Sekretaris jendral gerakan perlawanan Libanon Hizbullah, Sayyed Hassan Nasrallah, menyampaikan siaran pidato dari ibukota Lebanon, Beirut, pada 25 Mei 2019.
Sana`a, Jurnas.com – Sekretaris jenderal gerakan perlawanan Hizbullah, mengatakan, perang 33 hari militer Israel di Lebanon pada musim panas 2006 bertujuan untuk menciptakan kawasan Timur Tengah baru, di mana pemerintah Tel Aviv sebagai pemeran utama.
“Militer Israel hanyalah alat dalam perang 2006 melawan Lebanon, karena kampanye militer sudah diatur Amerika Serikat (AS). Di antara tujuan perang itu adalah mengakhiri kehadiran (Hizbullah) perlawanan di Lebanon, menggulingkan pemerintah Suriah, dan mengalahkan Iran di wilayah tersebut,” kata Sayyed Hassan Nasrallah dalam pidato yang disiarkan pada Jumat (16/8) malam.
Ia menambahkan, para pejabat AS meluncurkan perang 33 hari di Lebanon karena ingin membentuk Timur Tengah baru, di mana pemerintah Israel berada di pelana yang mengendalikan segalanya.
“Dalam perang itu, John Bolton, saat itu duta besar AS untuk Dewan Keamanan PBB, mengatakan kepada seorang pejabat Arab: `Perang akan berhenti kecuali Hizbullah dihancurkan atau menyerah.`”
“Tapi Bolton kemudian mengatakan kepada pejabat Arab yang sama: `Kita harus menghentikan perang sekarang.`”
“Pejabat Arab itu bertanya kepadanya: Apakah Anda menghancurkan Hizbullah? Dia bilang tidak. Pejabat Arab itu bertanya: Apakah Hizbullah menyerah? Dia bilang tidak. pejabat Arab itu berkata: Jadi mengapa Anda menghentikan perang ?! Bolton berkata: Israel akan menghadapi malapetaka jika perang berlanjut,” kata kepala Hizbullah.
“Para pejabat AS dan Israel gagal mencapai tujuan mereka (dalam perang 33 hari),” kata Nasrallah, menggambarkan Hizbollah sebagai kekuatan pencegah terhadap tindakan agresi AS dan Israel di wilayah tersebut.

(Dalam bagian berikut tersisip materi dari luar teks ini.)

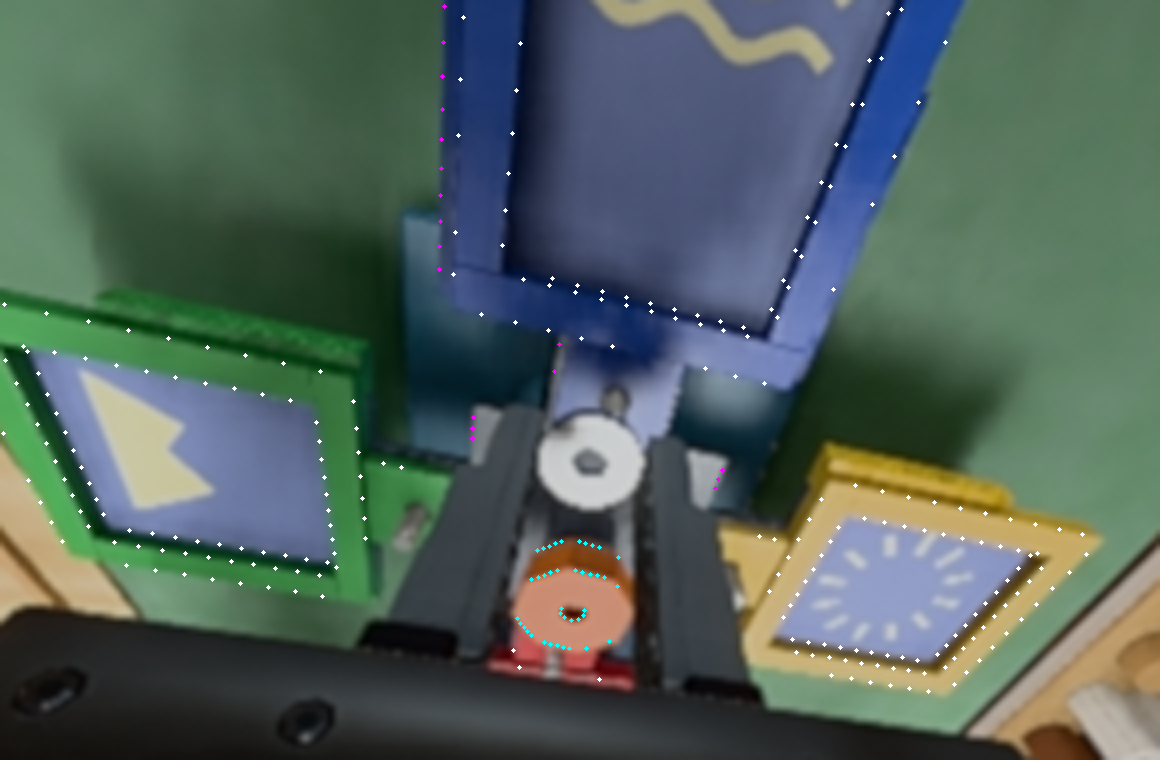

Kepala Hizbullah mencatat, Lebanon dapat muncul sebagai pemenang dalam perang karena itu berpegang pada persamaan emas antara orang-orang, tentara dan front perlawanan anti-Israel.
Nasrallah kemudian memperingatkan para pejabat Israel agar tidak melancarkan agresi militer baru terhadap negaranya, menekankan bahwa semua batalion Israel akan dihancurkan di bawah pengawasan media arus utama.
“Para ahli militer Israel mengakui bahwa tentara Israel tidak mampu mengobarkan perang baru di Libanon,” katanya.
Sekretaris jenderal Hizbullah melanjutkan dengan mengatakan, front perlawanan mendapatkan momentum di Timur Tengah, dan sekarang mencakup hamparan luas tanah dari Libanon ke Suriah, Palestina, Yaman, Irak dan Iran.
“Ketergantungan pada front perlawanan akan mencegah perang, tindakan agresi dan juga terorisme. Menjadi bagian dari poros semacam itu akan mencegah (Presiden AS Donald) eksploitasi Trump karena ia sekarang memerah susu negara-negara Teluk (Persia),” kata Nasrallah.
Ia juga memuji penolakan langsung Palestina terhadap proposal kontroversial Trump untuk perdamaian antara Israel dan Palestina, dijuluki “kesepakatan abad ini.”
“Lihatlah operasi harian yang dilakukan oleh Palestina terhadap Israel di wilayah pendudukan. Mereka dilakukan oleh orang-orang muda yang berusia tidak lebih dari 15 tahun. Ini adalah generasi baru Palestina,” kata Nasrallah.